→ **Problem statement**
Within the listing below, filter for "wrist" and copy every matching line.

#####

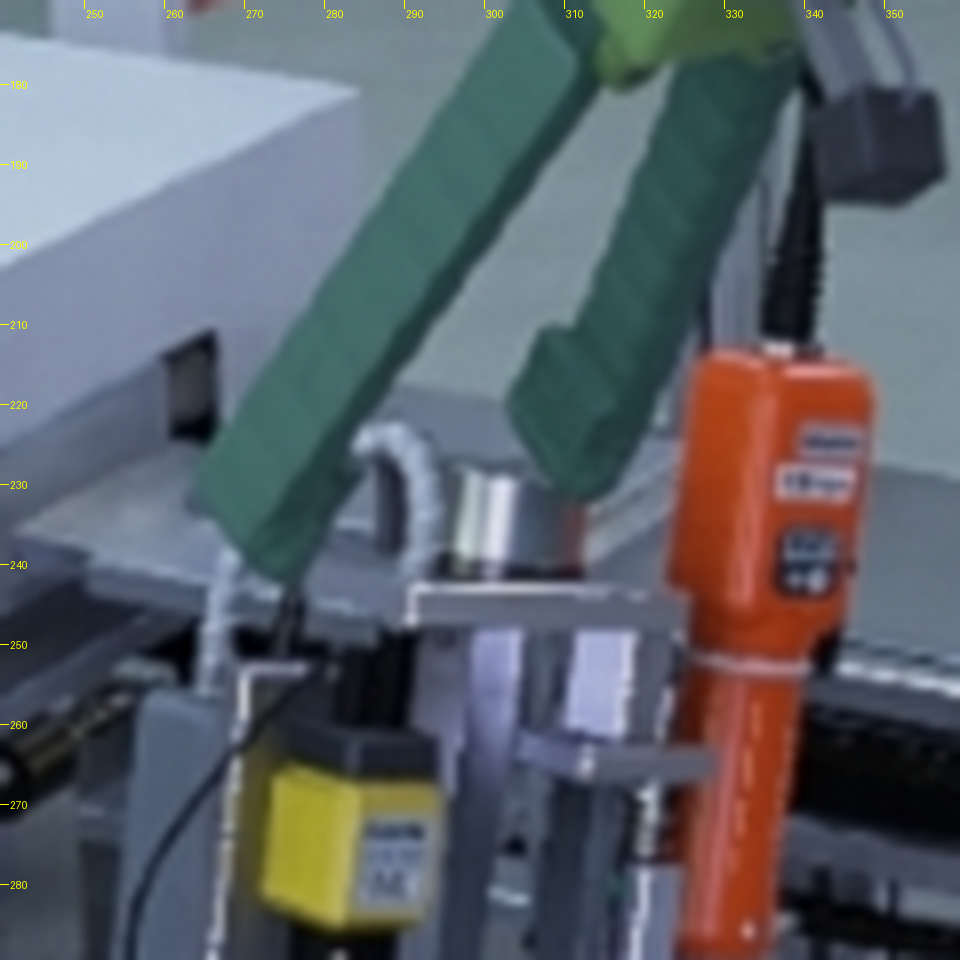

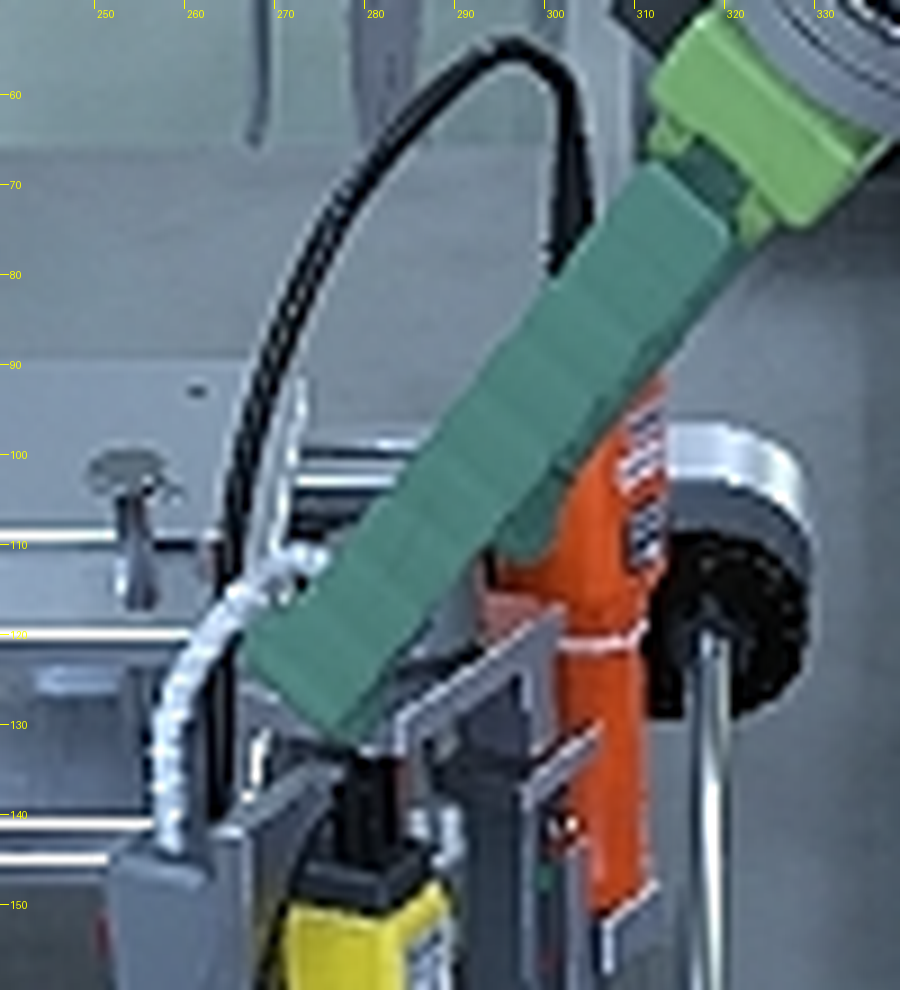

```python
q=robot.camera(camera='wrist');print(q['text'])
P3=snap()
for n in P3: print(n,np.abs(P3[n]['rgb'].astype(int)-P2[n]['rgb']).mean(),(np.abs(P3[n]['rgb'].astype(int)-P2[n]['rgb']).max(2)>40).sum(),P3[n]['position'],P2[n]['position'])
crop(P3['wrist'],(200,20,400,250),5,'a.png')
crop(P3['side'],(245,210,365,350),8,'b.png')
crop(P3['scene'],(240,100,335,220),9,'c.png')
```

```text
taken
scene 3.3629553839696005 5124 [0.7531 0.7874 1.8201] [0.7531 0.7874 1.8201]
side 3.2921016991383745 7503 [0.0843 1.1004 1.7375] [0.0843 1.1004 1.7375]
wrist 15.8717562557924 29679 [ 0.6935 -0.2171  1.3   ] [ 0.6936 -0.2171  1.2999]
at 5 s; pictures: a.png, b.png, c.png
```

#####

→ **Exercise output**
q=robot.camera(camera='wrist');print(q['text'])
crop(P3['wrist'],(200,20,400,250),5,'a.png')
wrist 15.8717562557924 29679 [ 0.6935 -0.2171  1.3   ] [ 0.6936 -0.2171  1.2999]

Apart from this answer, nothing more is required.